私は聞いてはいけない気がして、耳を塞ごうとしたけれど…間に合わなかった。

『物静かでお淑やかな、深層の令嬢…だったな』
『そう、それ!昔、そういうご令嬢と結婚したいって言ってたもんなぁ。全く正反対じゃねーか。残念だったな。』

『…まあ、確かに正反対だな。』

 彼の返答がまるで私を嘲笑っている様に感じた。
 私は今度こそ耳を塞いでその場から立ち去った。
ショックだった。
ぶっきらぼうだが、彼との交流は楽しかったのだ。少し…信頼していたのだ。

それ以来、私は彼に一線距離を引いて接するようにした。

※※※※※

…嫌なこと思い出しちゃったわ。

 彼は顔を顰めーー、何かに気付いたのか上に目線を上げていた。

「なんだ、これ?」
「あっ」

 私の書いた短冊だった。
ぎゃあああ!!!
見られてしまったわ!
私の妄想と願望が!
 私が羞恥で下を向いて赤くなっていると、

「‥俺を裏切ってやがったのか…」

はぁ?
何言ってーーひいっ!

「相手はどこの家のやつだ?身分差があるそうだな、…あいつか?それとも…あいつのことか?…」

 ブツブツ呟きながら、幽鬼の様な顔をして近づいてくる。
怖い!怖いわ!

「まあ、もうどうでもいいや…」

何がいいのよ!
 壁まで追い詰められた私の、頭の真横に手を置き、もう片方の手で私の顎をグイッと上げた。
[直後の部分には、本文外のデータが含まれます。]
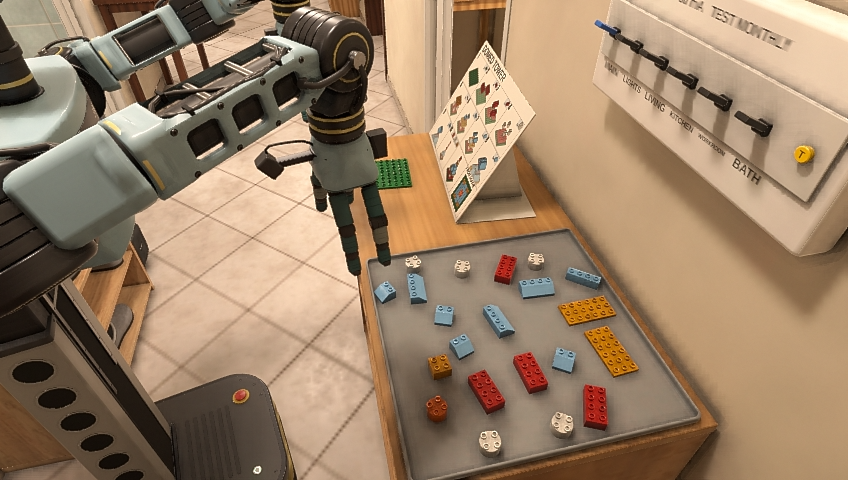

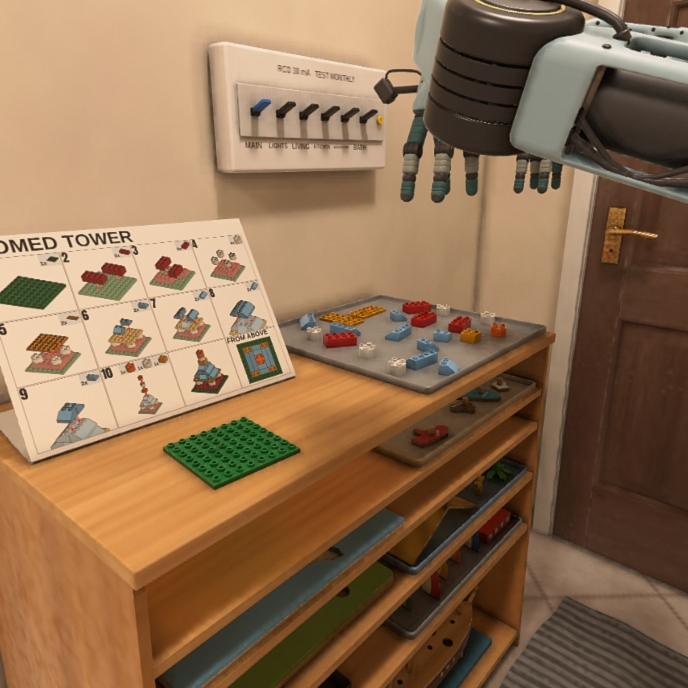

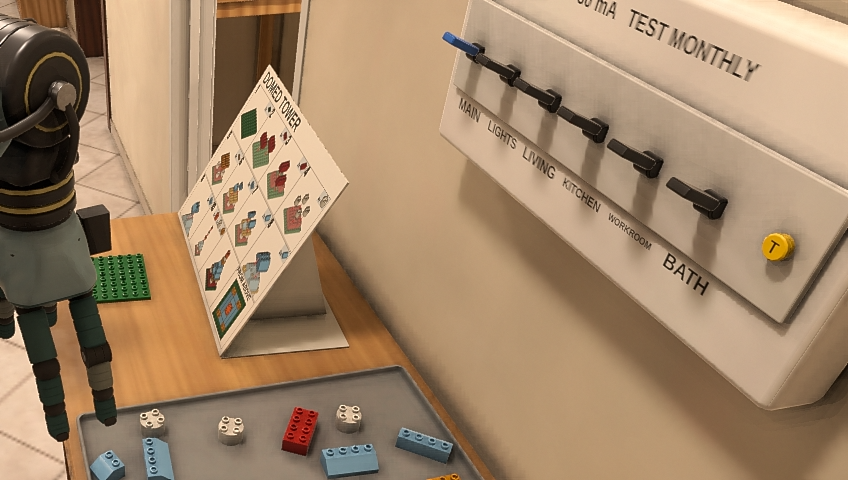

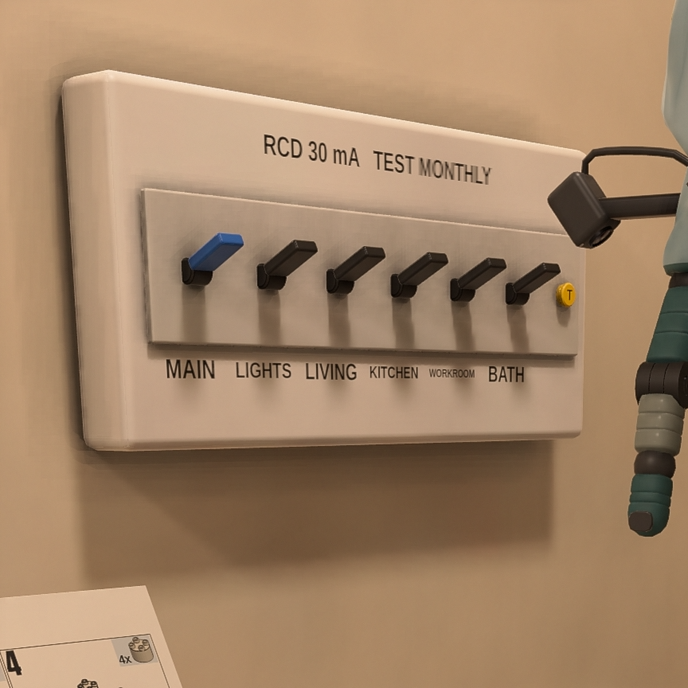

何か物凄い勘違いをされている様な気がするわ!是非とも話し合いを…!

「俺は…絶対に許さねえからな」

 深紅の瞳が私を捕らえた。
彼はそう言うと、私を解放して去っていった。

 緊張が解けた私は、へちゃっと地面に座り込み、暫くその場から動けなかった。